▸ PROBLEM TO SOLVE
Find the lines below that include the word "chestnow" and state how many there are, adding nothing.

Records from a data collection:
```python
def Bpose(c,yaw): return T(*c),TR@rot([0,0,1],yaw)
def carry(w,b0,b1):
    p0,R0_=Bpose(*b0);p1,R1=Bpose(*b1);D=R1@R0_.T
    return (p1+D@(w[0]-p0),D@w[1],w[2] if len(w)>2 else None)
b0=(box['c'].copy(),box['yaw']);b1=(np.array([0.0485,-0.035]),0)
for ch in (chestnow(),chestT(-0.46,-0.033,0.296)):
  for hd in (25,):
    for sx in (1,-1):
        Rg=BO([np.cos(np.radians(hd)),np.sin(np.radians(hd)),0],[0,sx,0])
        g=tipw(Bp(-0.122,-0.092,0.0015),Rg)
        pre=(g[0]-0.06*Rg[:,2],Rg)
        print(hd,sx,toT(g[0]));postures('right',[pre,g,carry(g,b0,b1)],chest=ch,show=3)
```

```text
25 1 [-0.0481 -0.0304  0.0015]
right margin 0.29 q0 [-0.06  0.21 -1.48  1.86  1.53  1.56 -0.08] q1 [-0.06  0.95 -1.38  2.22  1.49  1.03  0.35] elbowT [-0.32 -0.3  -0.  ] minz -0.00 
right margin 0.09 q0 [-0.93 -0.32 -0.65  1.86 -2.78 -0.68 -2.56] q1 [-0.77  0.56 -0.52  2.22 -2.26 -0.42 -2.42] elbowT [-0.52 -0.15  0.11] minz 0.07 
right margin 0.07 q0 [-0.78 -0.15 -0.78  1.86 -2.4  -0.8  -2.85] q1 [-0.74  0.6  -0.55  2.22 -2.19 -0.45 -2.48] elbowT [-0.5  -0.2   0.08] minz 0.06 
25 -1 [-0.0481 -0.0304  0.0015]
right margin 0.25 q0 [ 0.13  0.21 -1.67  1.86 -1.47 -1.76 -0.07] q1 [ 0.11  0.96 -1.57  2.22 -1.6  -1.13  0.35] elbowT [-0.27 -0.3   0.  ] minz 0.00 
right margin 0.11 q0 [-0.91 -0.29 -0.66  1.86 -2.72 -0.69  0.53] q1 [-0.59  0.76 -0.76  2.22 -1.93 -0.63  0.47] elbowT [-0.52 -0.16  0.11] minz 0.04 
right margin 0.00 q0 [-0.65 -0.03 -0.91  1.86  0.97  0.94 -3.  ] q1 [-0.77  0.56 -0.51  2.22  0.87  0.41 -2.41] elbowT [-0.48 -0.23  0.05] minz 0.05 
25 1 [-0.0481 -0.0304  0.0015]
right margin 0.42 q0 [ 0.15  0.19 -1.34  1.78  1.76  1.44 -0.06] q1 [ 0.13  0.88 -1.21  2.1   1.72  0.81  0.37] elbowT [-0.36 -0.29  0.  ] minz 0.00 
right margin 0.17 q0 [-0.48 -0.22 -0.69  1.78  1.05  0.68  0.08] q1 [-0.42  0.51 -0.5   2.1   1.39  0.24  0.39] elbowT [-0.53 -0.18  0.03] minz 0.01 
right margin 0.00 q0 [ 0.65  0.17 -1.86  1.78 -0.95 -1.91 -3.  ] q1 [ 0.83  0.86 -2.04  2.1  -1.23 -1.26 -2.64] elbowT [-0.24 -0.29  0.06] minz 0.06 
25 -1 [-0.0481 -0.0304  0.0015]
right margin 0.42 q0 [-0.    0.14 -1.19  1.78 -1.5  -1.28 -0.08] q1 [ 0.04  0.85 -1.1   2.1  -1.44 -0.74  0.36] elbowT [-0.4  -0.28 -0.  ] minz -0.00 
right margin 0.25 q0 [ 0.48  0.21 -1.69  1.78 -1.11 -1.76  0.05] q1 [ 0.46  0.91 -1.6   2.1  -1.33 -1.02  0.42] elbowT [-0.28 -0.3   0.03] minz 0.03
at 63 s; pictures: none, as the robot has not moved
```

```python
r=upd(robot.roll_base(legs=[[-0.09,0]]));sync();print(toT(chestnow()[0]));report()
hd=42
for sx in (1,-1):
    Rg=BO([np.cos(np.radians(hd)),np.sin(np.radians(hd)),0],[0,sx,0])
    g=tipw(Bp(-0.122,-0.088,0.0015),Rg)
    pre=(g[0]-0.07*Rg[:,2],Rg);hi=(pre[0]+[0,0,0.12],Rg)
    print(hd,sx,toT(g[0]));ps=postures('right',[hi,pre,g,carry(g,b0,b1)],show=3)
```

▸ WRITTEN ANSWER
2